From today's BBC (http://news.bbc.co.uk/2/hi/middle_east/4501982.stm): "During her testimony, the woman, known as Witness A, said she had been forced to take off her clothes by a security agent after being detained in Dujail. "He raised my legs up and tied up my hands. He continued administering electric shocks and beating me," she told the special Iraqi court, sobbing. Afterwards, she said, she was held in the notorious Abu Ghraib prison for four years. Many of her relatives were also detained, the witness added. Questioned by the judge, the woman could not pin any specific blame against any of the defendants. She just said that Saddam Hussein was responsible for her treatment because he was running the country."
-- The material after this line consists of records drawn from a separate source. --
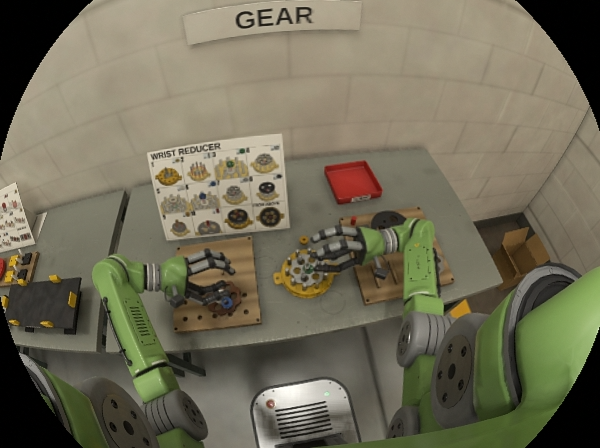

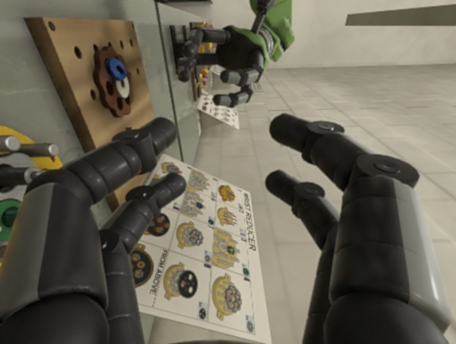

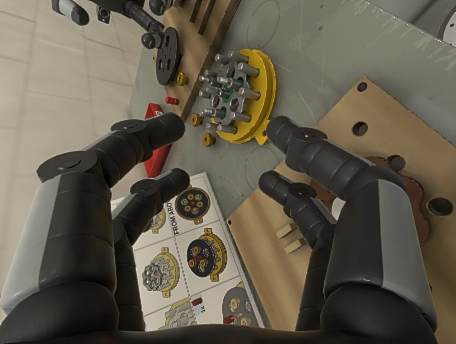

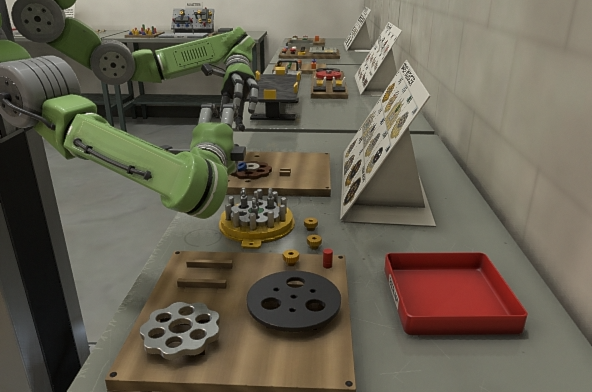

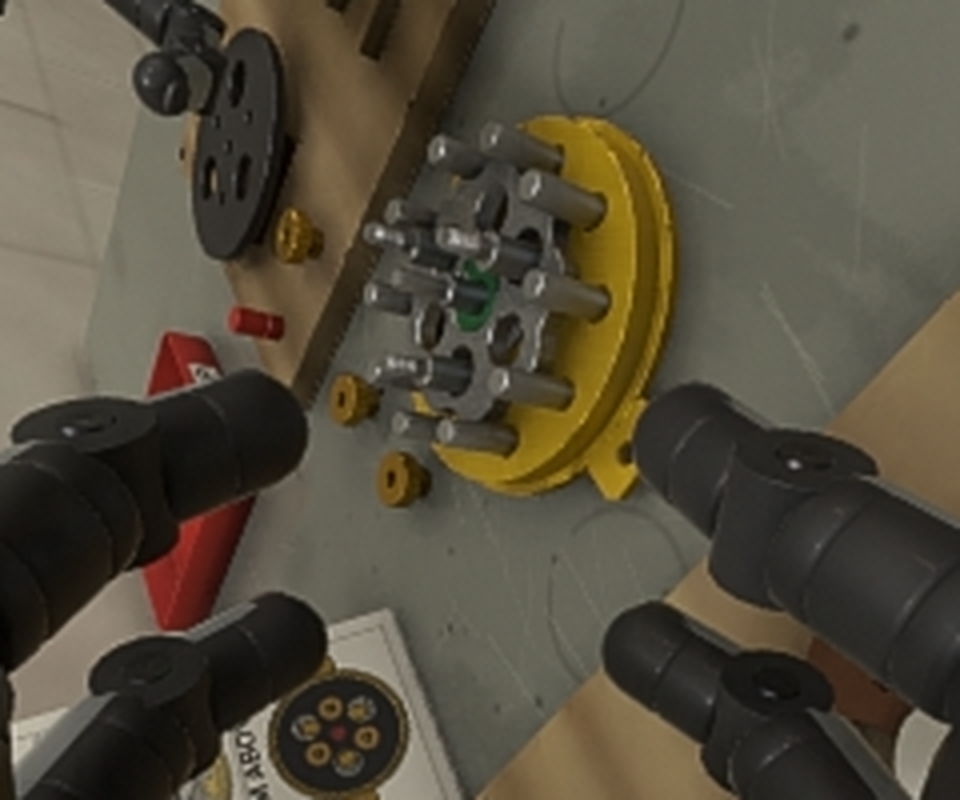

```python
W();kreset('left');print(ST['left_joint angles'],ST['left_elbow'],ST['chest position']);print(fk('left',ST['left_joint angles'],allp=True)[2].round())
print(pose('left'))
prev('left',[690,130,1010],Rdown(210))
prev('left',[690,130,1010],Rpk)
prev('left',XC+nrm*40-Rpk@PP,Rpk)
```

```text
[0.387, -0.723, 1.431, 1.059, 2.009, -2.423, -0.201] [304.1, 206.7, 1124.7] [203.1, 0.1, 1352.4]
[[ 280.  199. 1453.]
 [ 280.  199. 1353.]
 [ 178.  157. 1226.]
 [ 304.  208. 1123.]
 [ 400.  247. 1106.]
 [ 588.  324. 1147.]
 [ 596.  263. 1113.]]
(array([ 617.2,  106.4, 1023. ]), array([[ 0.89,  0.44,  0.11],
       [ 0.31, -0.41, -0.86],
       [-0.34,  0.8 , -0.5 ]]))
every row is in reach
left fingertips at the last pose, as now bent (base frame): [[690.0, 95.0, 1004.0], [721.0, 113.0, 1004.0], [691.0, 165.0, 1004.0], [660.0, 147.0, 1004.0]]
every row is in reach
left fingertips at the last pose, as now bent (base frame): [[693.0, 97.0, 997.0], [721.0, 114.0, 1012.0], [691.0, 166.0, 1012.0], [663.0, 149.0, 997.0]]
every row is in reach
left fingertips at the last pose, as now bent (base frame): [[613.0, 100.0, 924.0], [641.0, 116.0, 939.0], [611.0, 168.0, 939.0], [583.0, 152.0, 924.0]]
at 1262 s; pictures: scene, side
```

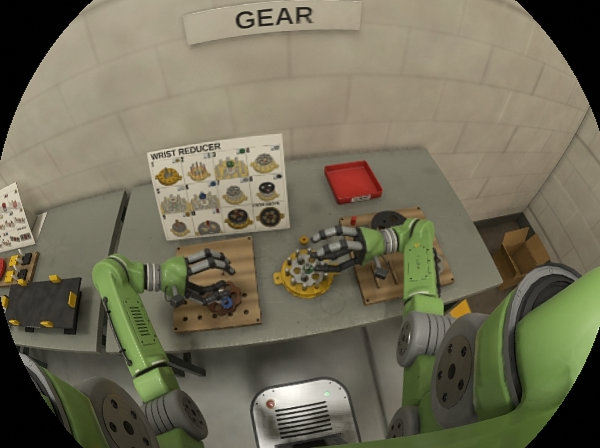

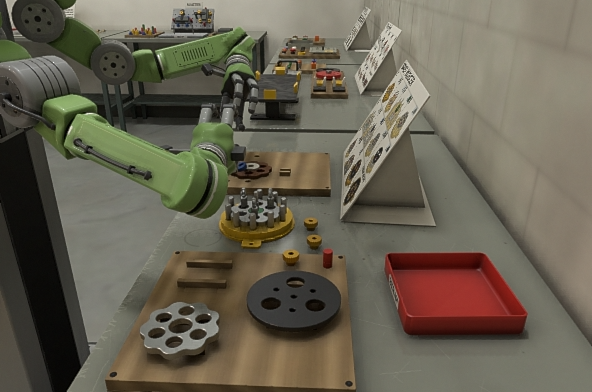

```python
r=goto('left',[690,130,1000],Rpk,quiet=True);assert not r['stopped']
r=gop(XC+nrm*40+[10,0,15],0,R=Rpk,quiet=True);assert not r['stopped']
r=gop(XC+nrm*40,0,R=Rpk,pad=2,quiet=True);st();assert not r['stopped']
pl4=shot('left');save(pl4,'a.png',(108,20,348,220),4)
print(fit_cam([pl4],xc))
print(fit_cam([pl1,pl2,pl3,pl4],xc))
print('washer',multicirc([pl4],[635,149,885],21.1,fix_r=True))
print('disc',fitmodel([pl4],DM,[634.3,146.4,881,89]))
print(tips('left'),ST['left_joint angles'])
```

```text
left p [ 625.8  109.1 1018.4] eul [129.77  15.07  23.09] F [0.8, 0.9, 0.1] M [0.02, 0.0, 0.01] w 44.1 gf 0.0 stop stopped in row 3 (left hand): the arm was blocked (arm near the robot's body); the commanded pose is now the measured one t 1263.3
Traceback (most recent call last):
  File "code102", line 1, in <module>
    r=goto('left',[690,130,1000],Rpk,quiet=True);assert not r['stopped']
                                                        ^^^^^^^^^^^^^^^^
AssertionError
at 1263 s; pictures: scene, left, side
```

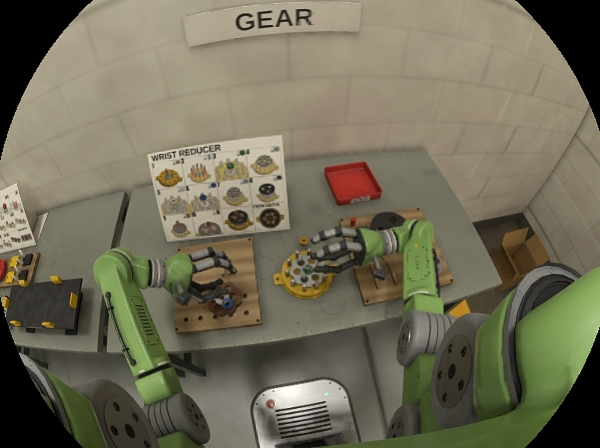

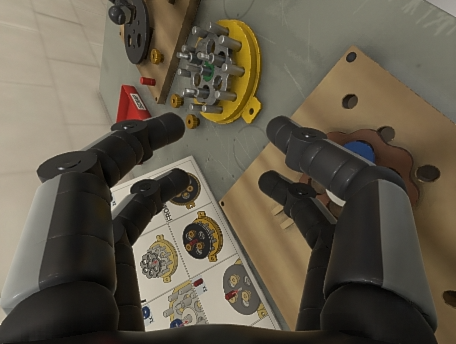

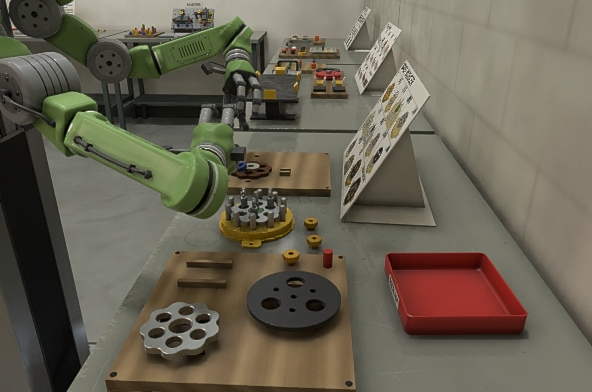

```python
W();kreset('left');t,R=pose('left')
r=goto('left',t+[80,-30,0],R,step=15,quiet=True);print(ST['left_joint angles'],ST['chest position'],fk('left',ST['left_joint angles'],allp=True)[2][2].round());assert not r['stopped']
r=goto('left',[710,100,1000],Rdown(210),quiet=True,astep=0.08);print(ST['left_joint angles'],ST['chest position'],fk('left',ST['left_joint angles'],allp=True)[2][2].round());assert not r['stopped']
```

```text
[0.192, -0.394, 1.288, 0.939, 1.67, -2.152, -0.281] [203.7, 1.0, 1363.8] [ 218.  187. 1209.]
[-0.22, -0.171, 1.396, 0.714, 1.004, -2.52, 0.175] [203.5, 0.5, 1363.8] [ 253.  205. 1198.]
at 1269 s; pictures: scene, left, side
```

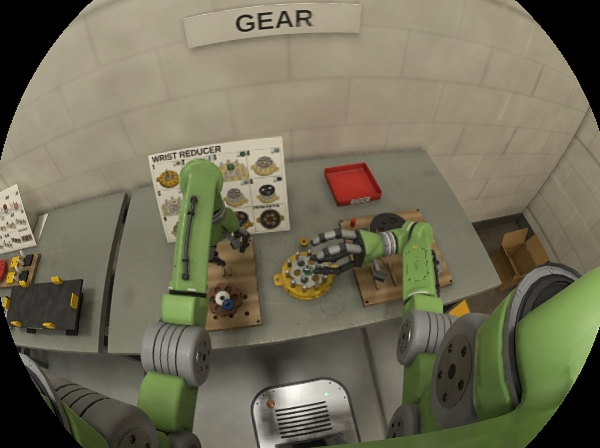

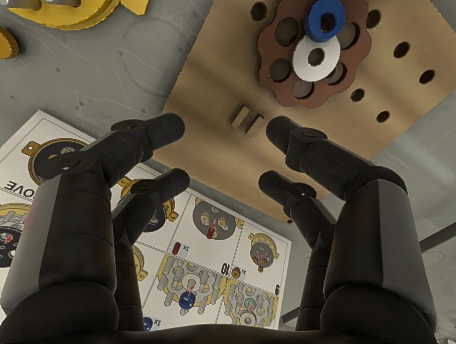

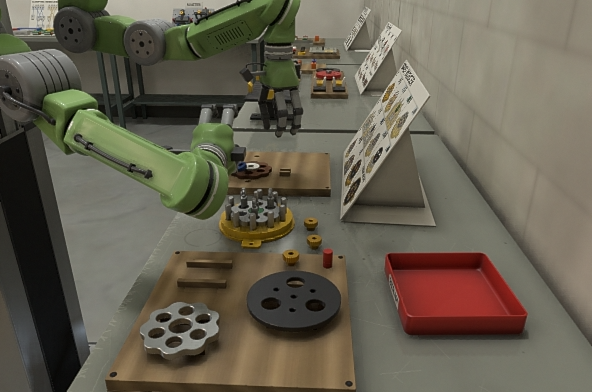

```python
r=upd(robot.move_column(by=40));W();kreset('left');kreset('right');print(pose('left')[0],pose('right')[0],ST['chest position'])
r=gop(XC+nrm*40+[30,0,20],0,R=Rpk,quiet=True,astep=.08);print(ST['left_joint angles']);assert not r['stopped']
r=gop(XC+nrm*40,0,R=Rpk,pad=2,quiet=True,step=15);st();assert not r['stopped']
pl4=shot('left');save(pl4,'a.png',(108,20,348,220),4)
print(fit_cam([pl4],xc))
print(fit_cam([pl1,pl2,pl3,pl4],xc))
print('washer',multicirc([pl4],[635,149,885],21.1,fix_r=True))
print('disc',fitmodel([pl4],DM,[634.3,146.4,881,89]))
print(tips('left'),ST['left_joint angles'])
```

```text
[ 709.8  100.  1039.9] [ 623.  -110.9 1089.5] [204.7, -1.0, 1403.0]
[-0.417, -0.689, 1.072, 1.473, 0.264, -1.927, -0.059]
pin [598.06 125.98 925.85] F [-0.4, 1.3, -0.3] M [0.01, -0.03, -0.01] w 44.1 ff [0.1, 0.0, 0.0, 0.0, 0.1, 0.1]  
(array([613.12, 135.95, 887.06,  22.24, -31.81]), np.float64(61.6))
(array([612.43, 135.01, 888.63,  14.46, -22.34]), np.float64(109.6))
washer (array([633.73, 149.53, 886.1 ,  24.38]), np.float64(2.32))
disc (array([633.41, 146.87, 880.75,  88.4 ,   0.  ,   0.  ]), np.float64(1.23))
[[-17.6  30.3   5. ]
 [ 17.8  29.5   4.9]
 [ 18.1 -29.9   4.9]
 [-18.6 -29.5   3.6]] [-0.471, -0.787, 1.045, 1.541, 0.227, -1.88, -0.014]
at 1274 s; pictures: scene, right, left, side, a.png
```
"A third witness, Witness C, testified that he was taken by security forces along with his parents and two sisters, who he described as infants, and spent 11 months at Abu Ghraib where his father died after being beaten on the head. "They used to bring men to the women's room and ask them to bark like dogs," he said.

"My father died in prison and I was not able to see him. He was in a room about 50m (164ft) from me. He was 65 and he was suffering heart problems.""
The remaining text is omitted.